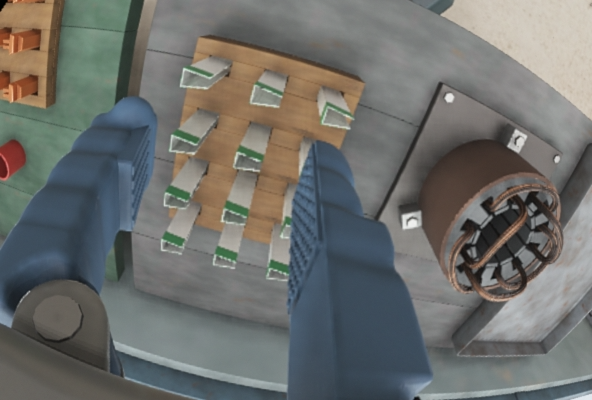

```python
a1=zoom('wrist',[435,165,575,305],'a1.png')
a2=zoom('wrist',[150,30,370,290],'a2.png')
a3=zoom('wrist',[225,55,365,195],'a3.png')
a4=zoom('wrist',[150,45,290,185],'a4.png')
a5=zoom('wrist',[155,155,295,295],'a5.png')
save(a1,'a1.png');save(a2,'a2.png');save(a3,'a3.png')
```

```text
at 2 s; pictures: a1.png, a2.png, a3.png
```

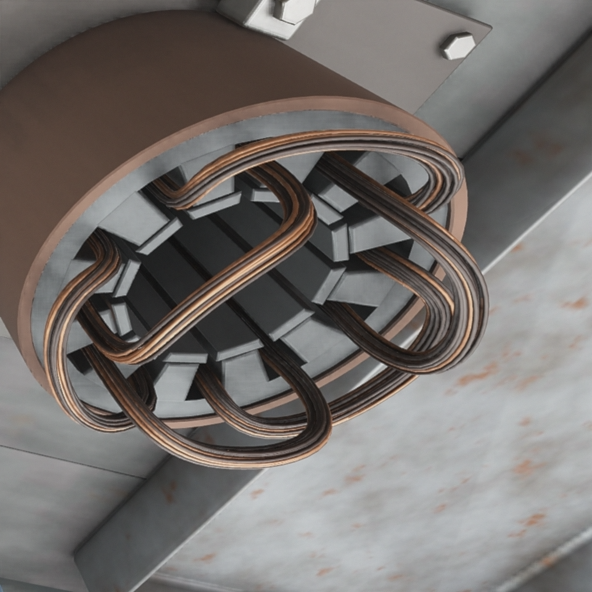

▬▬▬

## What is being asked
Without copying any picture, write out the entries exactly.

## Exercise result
```python
a1=zoom('wrist',[435,165,575,305],'a1.png')
a2=zoom('wrist',[150,30,370,290],'a2.png')
a3=zoom('wrist',[225,55,365,195],'a3.png')
a4=zoom('wrist',[150,45,290,185],'a4.png')
a5=zoom('wrist',[155,155,295,295],'a5.png')
save(a1,'a1.png');save(a2,'a2.png');save(a3,'a3.png')
```

```text
at 2 s; pictures: a1.png, a2.png, a3.png
```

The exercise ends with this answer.